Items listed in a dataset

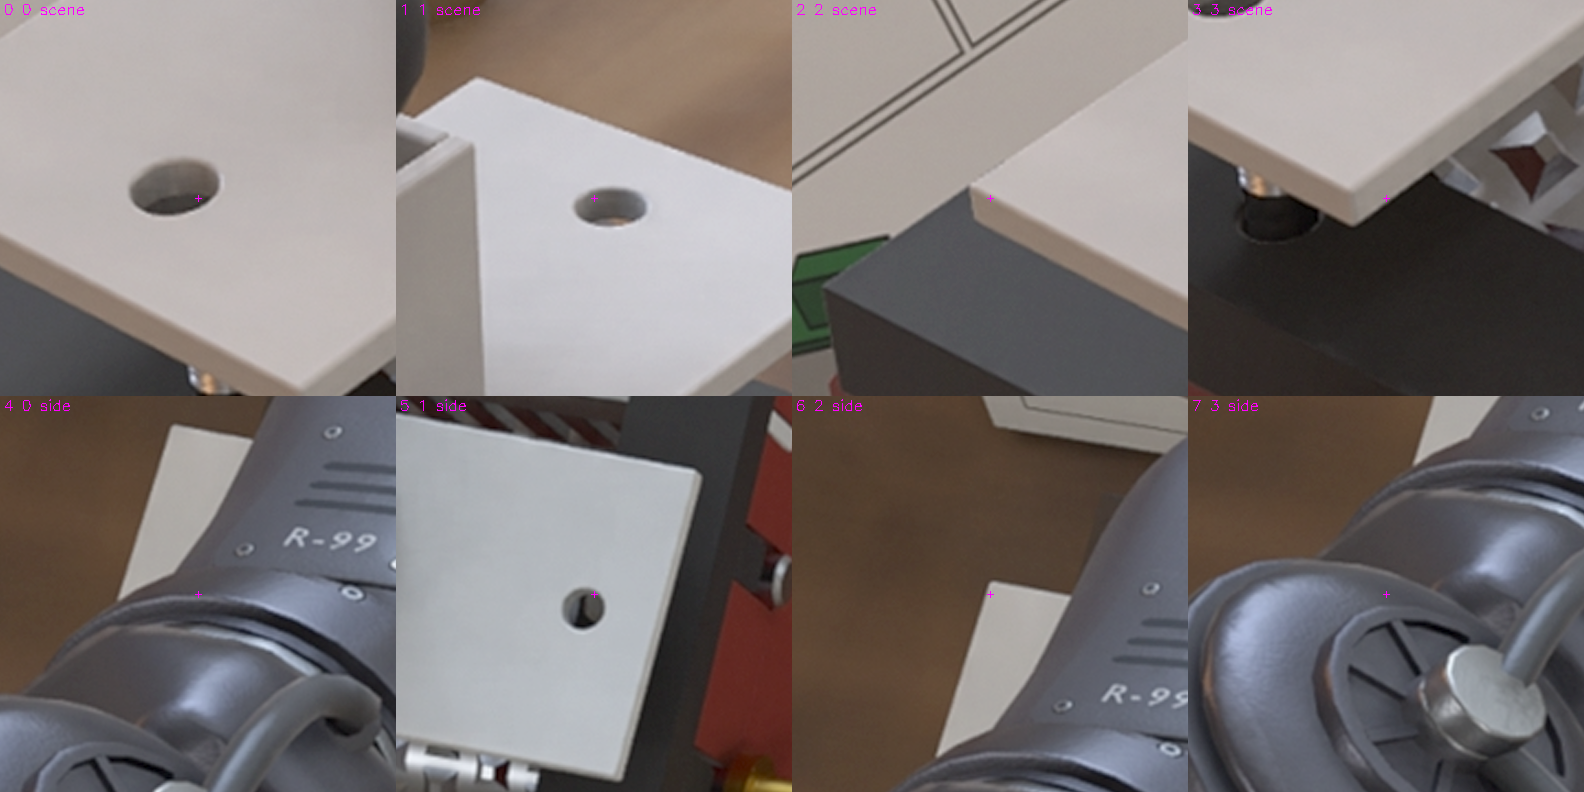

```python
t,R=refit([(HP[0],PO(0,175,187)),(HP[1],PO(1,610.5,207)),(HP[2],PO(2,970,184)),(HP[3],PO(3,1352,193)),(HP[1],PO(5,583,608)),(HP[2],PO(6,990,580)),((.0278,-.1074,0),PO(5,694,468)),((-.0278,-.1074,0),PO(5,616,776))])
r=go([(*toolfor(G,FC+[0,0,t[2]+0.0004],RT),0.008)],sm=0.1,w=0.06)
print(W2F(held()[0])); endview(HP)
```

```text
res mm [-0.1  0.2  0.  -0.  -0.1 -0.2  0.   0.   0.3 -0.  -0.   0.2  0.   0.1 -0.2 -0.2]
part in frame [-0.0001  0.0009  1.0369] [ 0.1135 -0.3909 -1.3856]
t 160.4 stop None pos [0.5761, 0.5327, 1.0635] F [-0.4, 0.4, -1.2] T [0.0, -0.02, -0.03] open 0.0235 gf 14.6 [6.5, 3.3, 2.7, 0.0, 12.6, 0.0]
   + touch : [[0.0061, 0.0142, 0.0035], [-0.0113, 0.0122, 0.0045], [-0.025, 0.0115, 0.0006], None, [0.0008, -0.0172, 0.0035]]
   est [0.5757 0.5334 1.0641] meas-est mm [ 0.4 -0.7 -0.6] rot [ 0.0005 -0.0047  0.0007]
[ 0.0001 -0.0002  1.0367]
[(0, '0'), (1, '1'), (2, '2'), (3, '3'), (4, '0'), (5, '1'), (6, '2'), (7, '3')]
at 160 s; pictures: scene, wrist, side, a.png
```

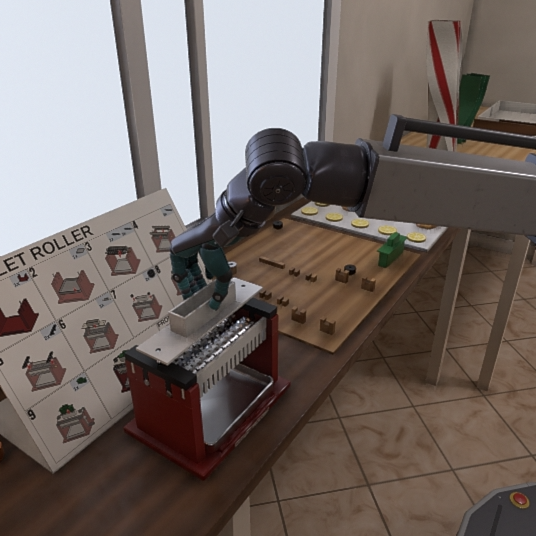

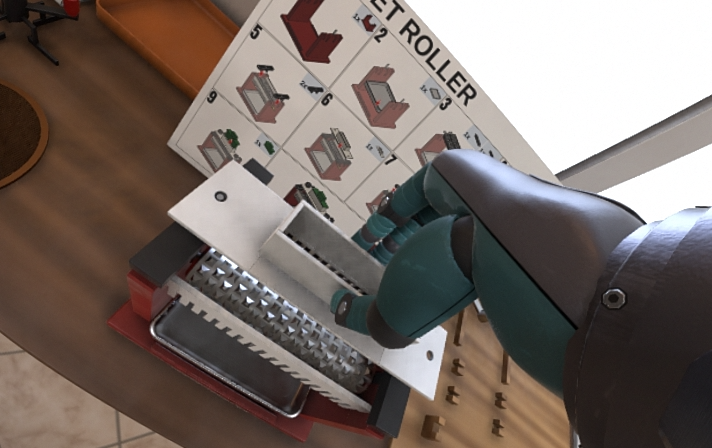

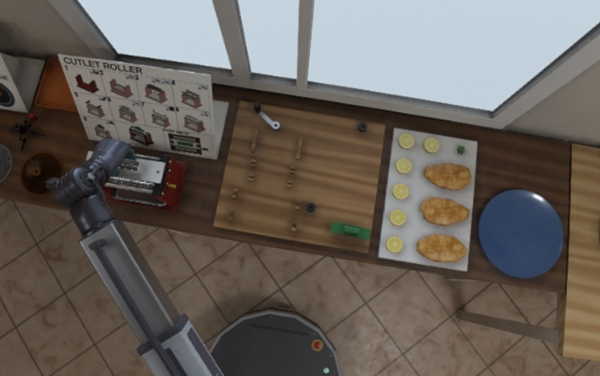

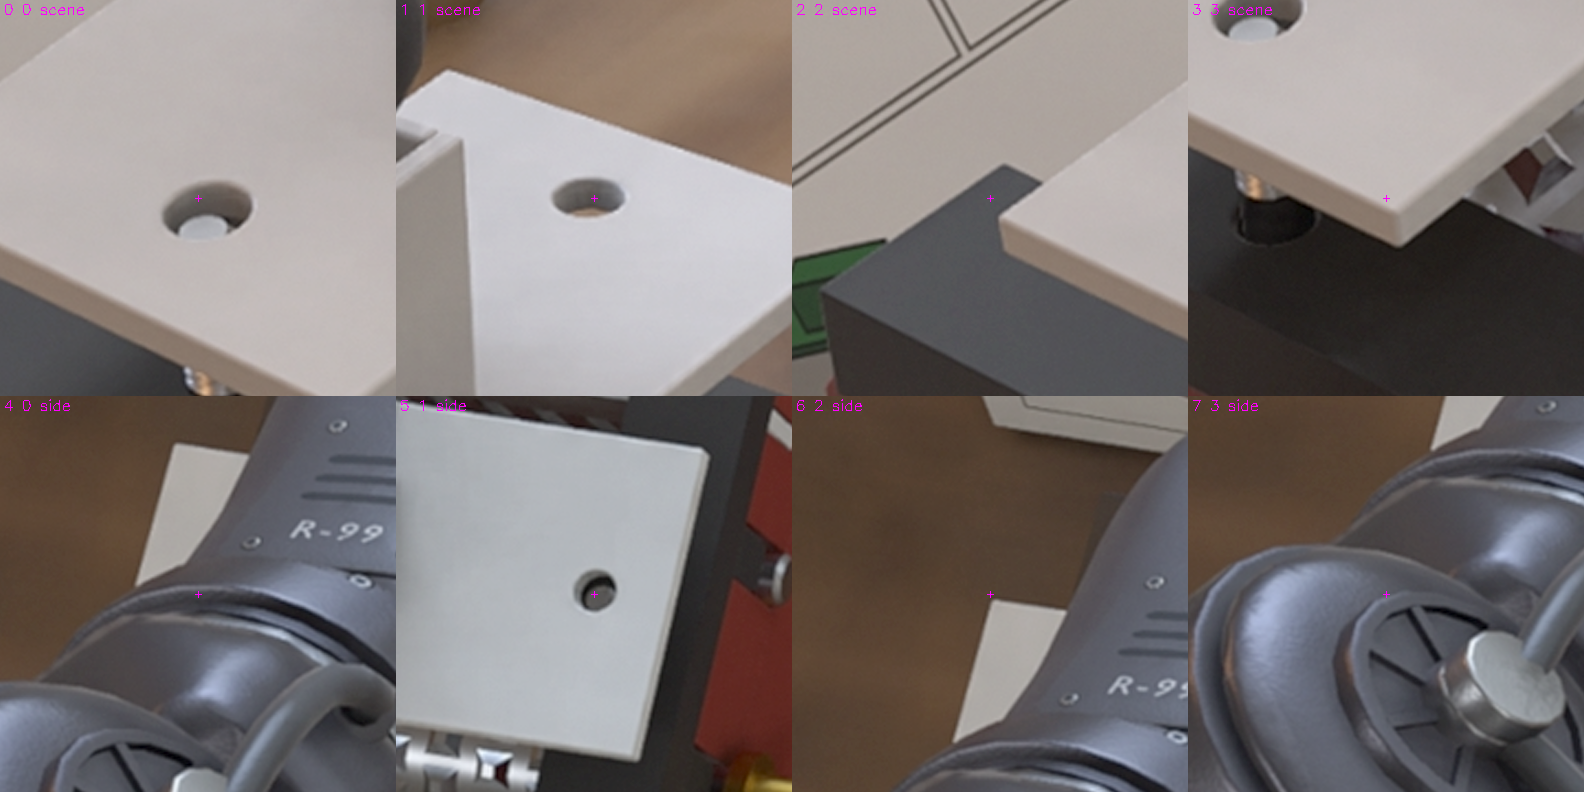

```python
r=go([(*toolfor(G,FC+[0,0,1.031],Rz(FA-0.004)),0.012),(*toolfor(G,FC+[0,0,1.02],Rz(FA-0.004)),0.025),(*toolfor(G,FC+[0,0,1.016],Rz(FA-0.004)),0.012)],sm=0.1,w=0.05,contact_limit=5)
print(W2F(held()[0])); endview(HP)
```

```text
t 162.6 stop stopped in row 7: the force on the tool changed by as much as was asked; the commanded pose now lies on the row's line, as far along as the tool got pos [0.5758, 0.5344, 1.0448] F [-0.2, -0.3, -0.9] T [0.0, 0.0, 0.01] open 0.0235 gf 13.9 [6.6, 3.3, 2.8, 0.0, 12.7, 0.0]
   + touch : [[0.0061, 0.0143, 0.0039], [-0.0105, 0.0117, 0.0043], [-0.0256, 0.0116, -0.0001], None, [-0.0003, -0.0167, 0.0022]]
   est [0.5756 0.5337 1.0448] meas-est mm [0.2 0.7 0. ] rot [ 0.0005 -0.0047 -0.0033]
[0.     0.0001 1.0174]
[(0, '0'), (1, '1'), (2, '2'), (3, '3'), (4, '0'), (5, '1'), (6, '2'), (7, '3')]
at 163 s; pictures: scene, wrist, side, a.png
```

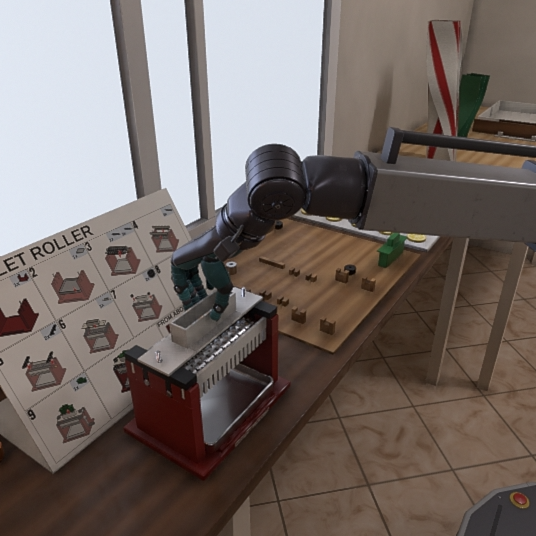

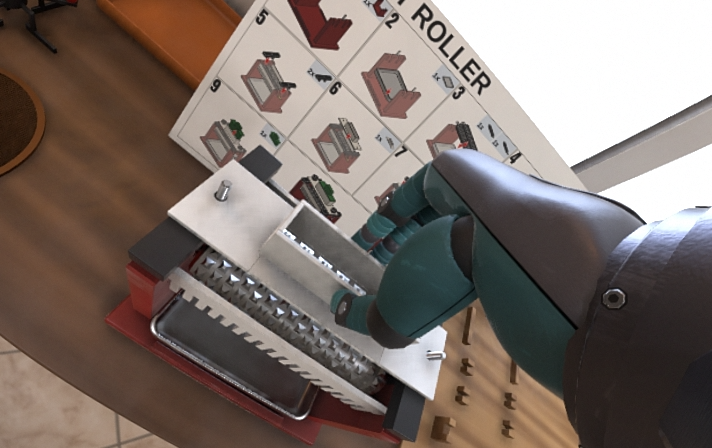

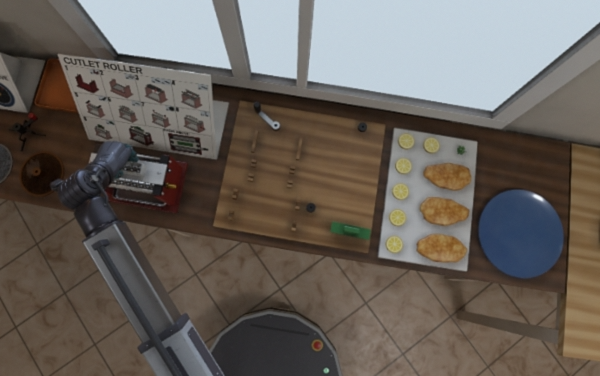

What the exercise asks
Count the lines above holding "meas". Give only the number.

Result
2